Unfortunately, the only appropriate vegetables I had on hand when making this recipe was some garlic.  My wife and I don't normally eat much of this kind of vegetable - we're more into dark green leafy vegetables these days.  I could have bought them all separately, but it seemed a bit silly to me to buy an entire pack of carrots for just one, or an entire bundle of celery for only one or two stalks.  So I cheated.





There we go.  Carrots, Celery, Onion, Parsnips, Turnips, Leeks, Parsley and Dill.  All the required vegetables in a single package, in just about the right quantities.  Feel free to call me a heathen and prepare your pies from fresh vegetables instead.

 I just needed to chop them further and add the garlic.  You don't really want large chunks of vegetable in the filling for this recipe.


You should have about 2 cups of chopped vegetables when done.

Add some olive oil to a large saucepan over medium heat. Add the vegetables and cook until soft.


Remove the vegetables from the pan and set aside.

Add a bit more olive oil to the pan, then add the ground meat.  Traditionally, a Shepherd's pie should be made with ground lamb.  I couldn't find any ground lamb locally when I made this recipe.  As the idea of this kind of recipe is to stretch cheap meat with potatoes and other vegetables, I decided it was perfectly in the spirit of the recipe to use cheap fatty ground beef instead.  Technically that makes this a Cottage Pie instead.

To the beef add the Worcestershire sauce and about half a cup of the liquid from cooking the potatoes.  Traditional recipes usually call for sage or rosemary at this point, but my wife is deathly allergic to those spices so I don't use them.  Feel free to add them if you like.  Brown the meat, mixing it to ensure even cooking.

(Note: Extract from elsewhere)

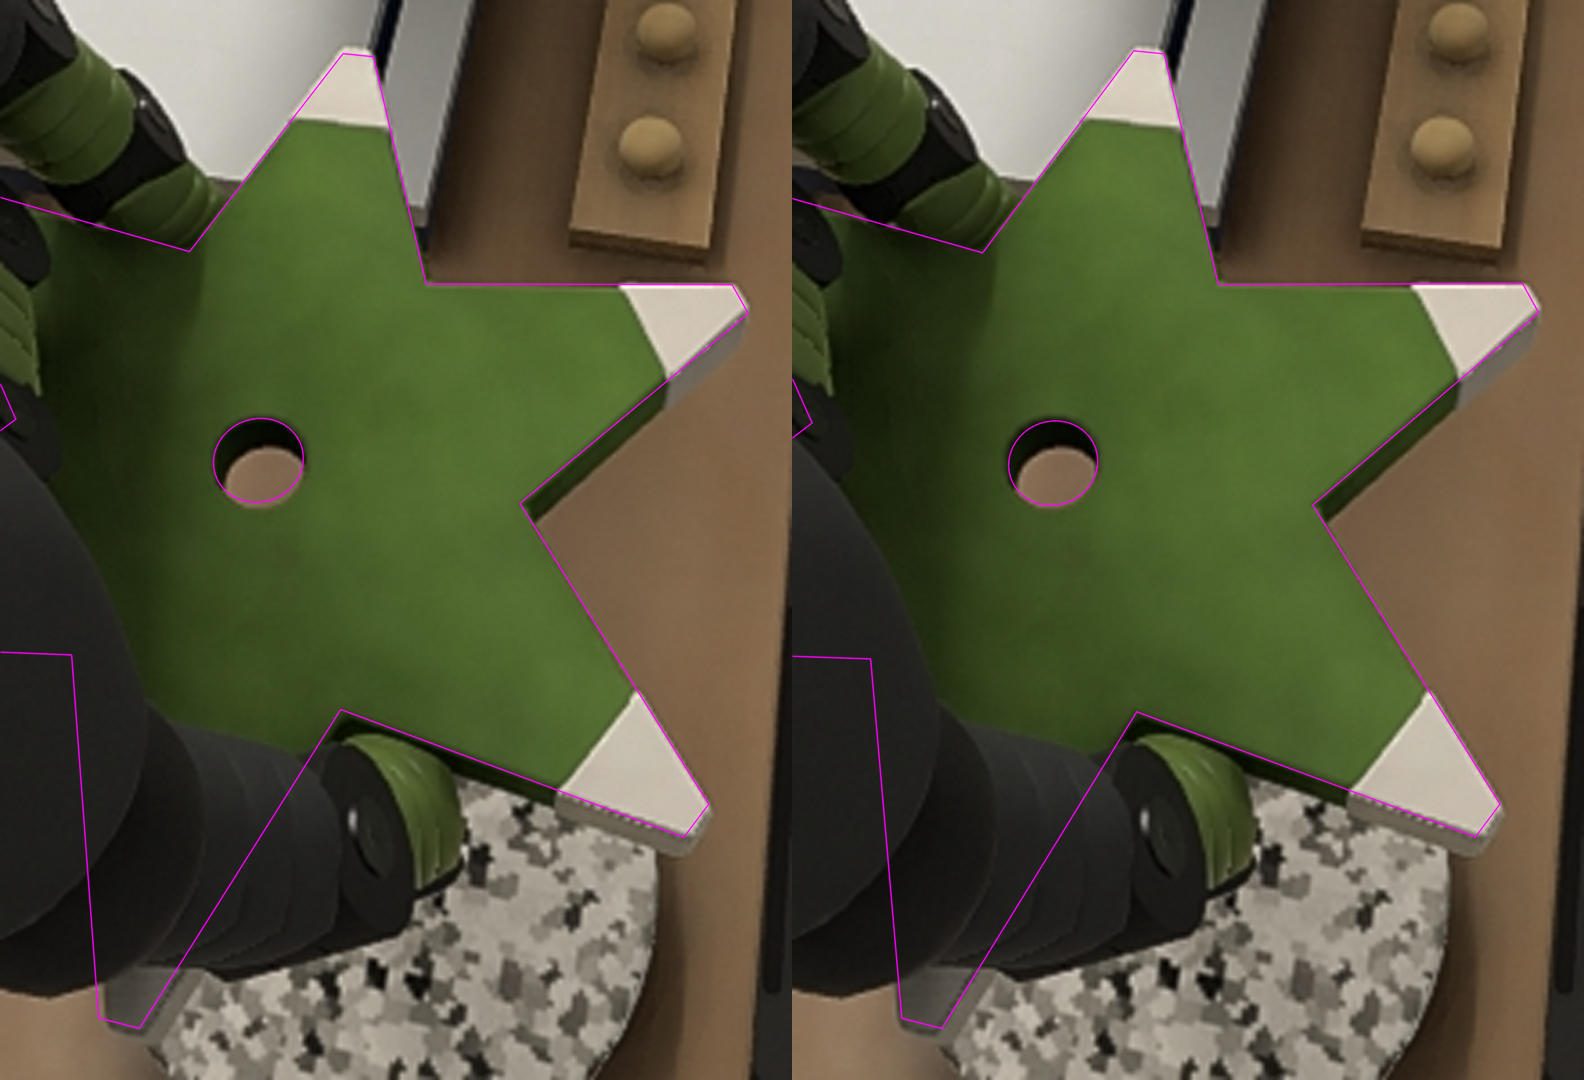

Add flour as you cook to thicken the mixture.  You want to end up with a semi-solid paste-like texture, as these pies need to hold together once cooked.  When the meat is just about cooked return the cooked vegetables to the pan and mix well.


This will make up the filling of the mini-pies.  Remove from heat and set aside.


Step 3:  Pie Crusts


Preheat the oven to 425 degrees F.

Spray your mini muffin trays with cooking spray.  I use four disposable aluminum trays that hold six muffins each when I make this, but there's no reason you can't use non-disposable muffin trays instead.  Open a container of biscuit dough.  Remove the biscuits one at a time, and with your finger spread each one out into a disc of about twice their original diameter.  Press the dough disks into the muffin tins to make dough-cups.

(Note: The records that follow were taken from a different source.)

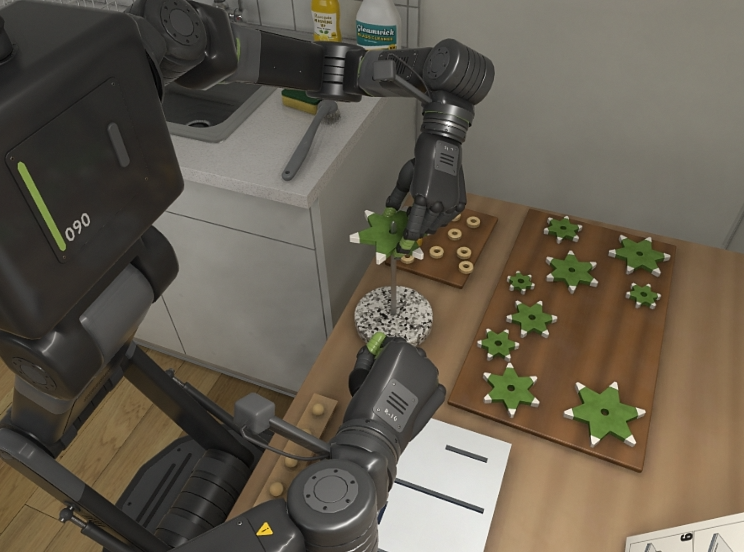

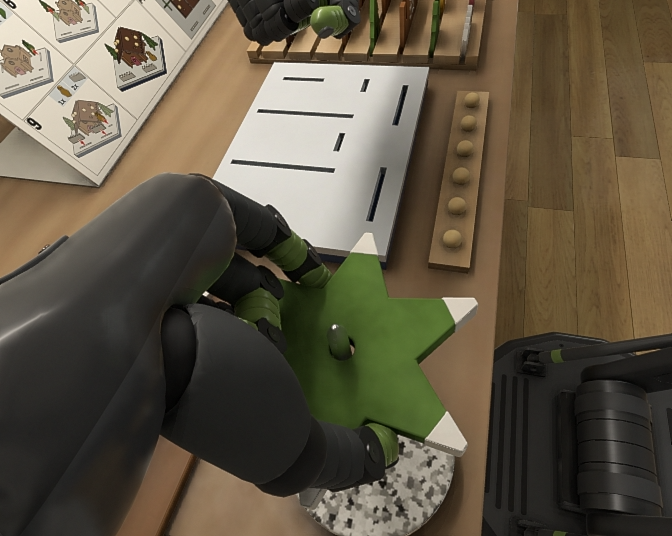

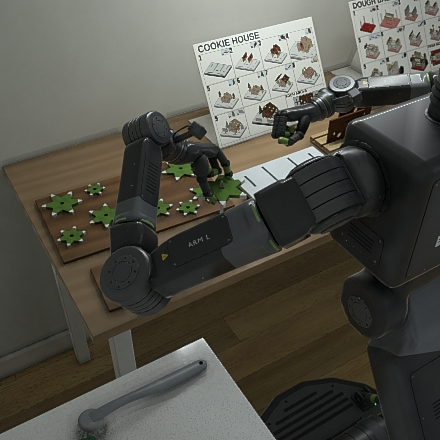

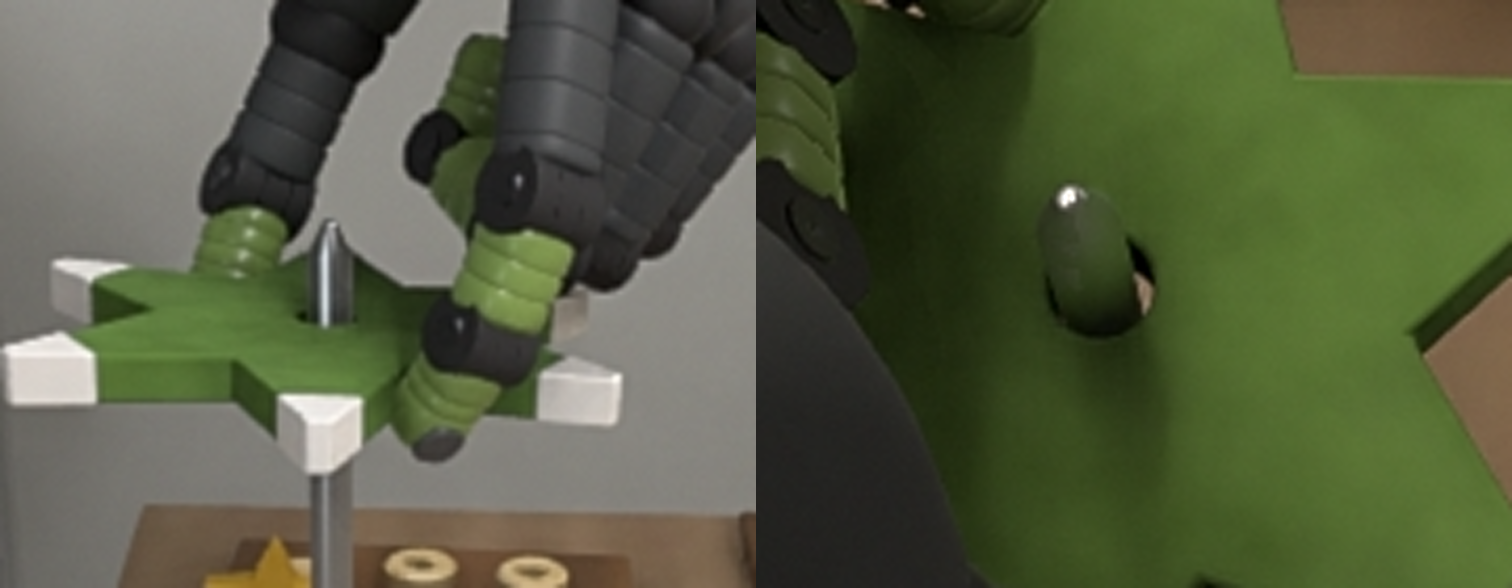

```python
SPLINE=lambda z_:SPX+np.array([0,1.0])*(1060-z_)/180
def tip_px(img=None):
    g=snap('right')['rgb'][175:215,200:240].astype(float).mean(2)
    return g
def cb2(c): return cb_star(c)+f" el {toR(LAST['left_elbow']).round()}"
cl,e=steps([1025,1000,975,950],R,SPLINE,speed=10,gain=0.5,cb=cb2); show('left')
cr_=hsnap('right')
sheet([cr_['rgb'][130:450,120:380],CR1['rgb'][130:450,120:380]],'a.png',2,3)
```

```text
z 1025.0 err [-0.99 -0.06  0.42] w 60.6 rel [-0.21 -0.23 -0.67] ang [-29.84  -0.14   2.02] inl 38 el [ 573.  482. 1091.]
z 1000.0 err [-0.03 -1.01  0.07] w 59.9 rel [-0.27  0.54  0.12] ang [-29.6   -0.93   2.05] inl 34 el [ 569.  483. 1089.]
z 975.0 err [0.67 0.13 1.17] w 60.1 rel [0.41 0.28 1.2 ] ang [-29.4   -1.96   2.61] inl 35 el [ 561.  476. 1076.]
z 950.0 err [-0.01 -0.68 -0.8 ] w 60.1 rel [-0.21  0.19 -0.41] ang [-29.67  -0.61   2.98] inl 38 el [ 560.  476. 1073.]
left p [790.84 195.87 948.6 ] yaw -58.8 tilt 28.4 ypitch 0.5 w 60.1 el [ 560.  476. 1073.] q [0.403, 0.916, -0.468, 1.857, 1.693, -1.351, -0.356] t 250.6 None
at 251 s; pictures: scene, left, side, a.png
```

Once all the biscuits are in the tins, place them all in the oven.  Cook them for 6-8 minutes, then remove from the oven.  You do NOT want them to be fully cooked at this point, they should be just starting to turn brown on the outsides but still raw in the middle.  Keep the oven hot, you'll be needing it again soon.

While cooking, the centers of the pies will have swelled up.  With a spoon (or your fingers, once the pies have cooled enough) press the centers back down to make them into cups.

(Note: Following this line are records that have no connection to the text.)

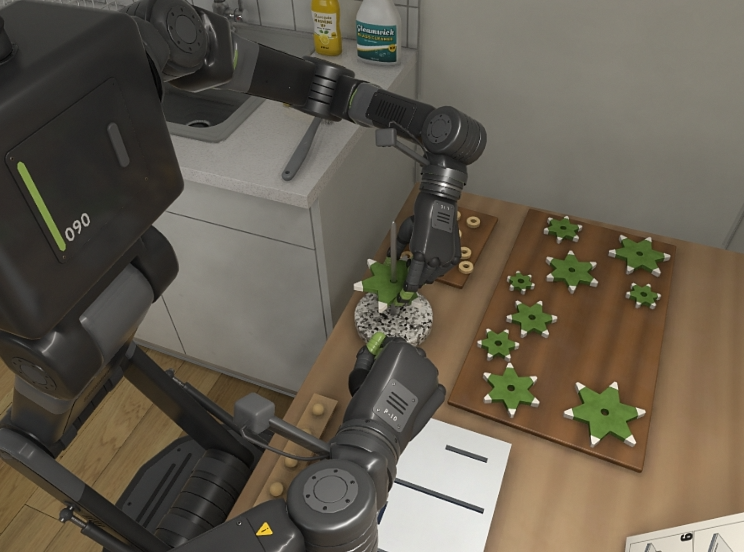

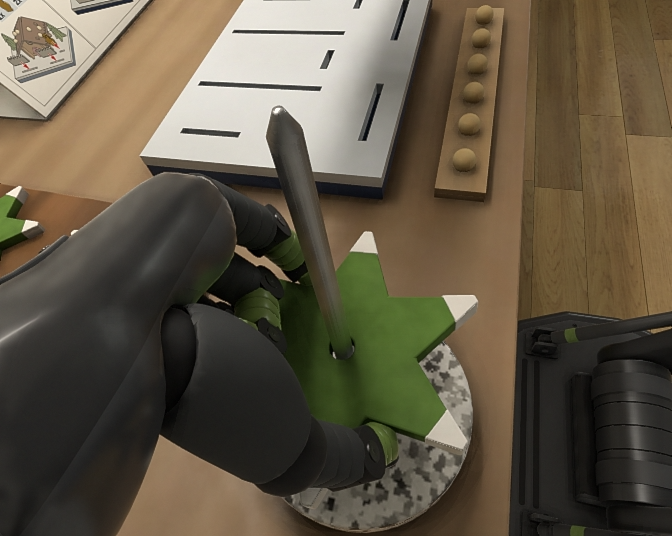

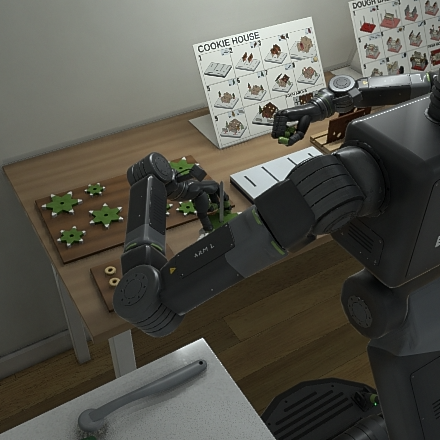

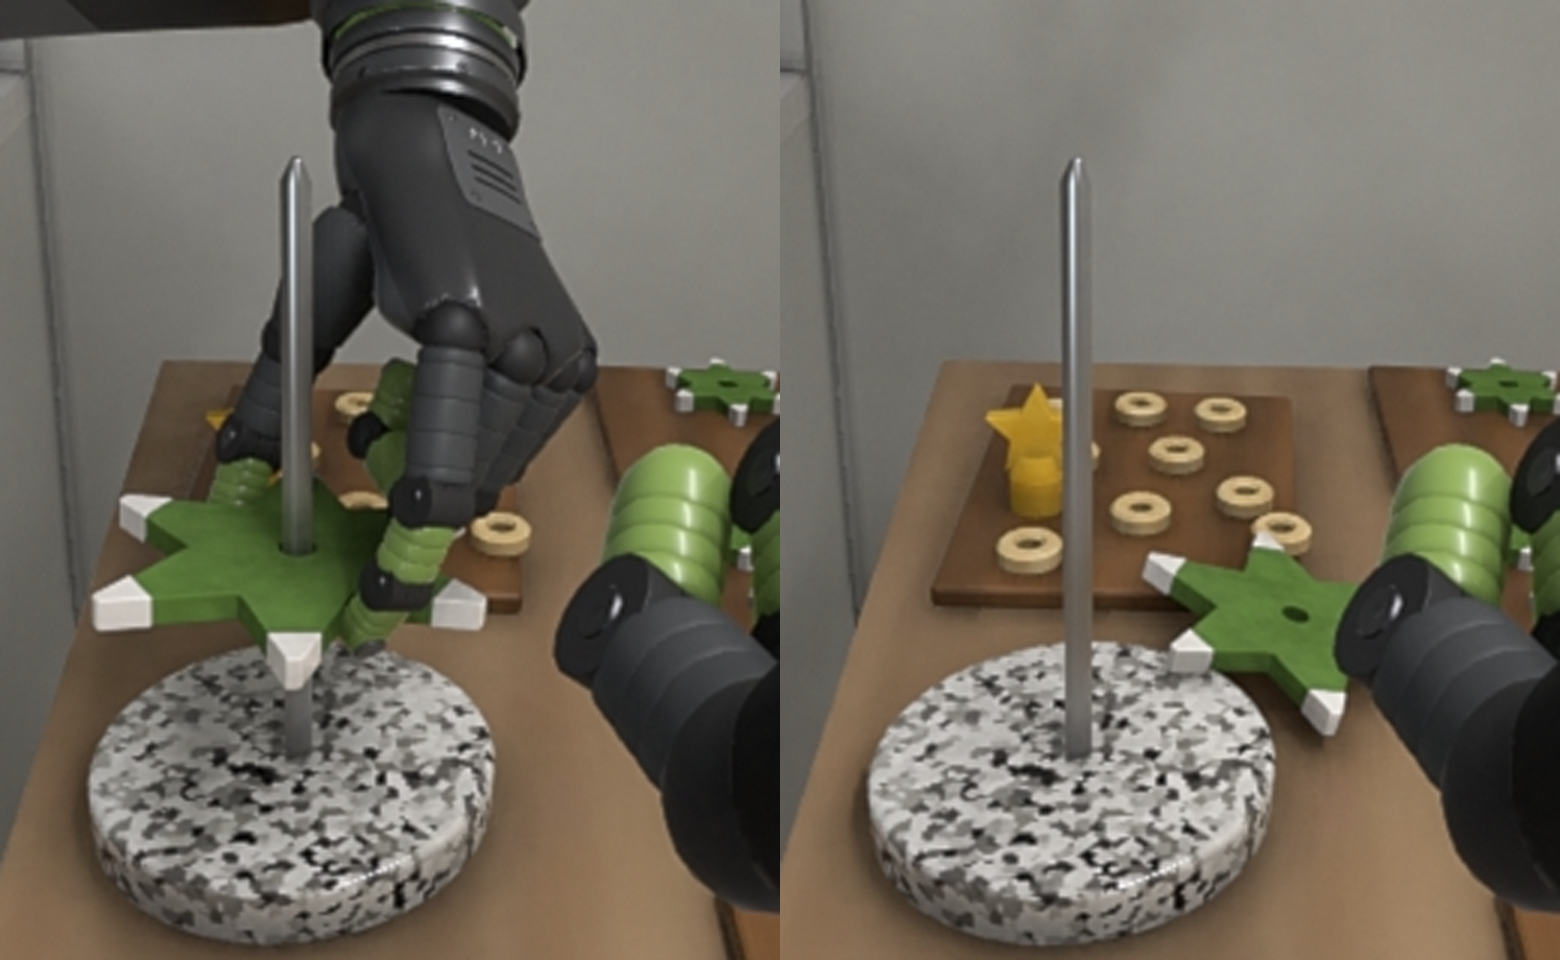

Step 4:  Assembly and final baking


Fill each pie-crust just full to the edge of the crust with the meat and vegetable filling.  You should have just enough filling to fill all 24 pies.


Next, scoop enough potato topping mixture onto each pie to cover the meat.  Again, you should have just enough to evenly cover all 24 pies.


Onto the pies sprinkle a bit of paprika, and then the rest of the shredded cheese.


Now return the pies to the oven, and bake for 12 to 15 minutes, or until the cheese is melted and the dough is browned.  Remove from the oven and let cool slightly before removing them from the baking trays.


Makes 24 muffins.
These can be eaten immediately while hot, reheated at a party, or stuck in the fridge for a week and eaten cold for lunch.  So far this recipe has been a huge hit at every potluck I've brought it to, but it also works well as a way of making a week's worth of dinners and lunches in one evening.

1 comment:

  1. Came here by way of TARDIS Prime, but OH MY GOD THIS LOOKS AMAZING. I've always loved Shepherd's Pie, and these look like a glorious take on it.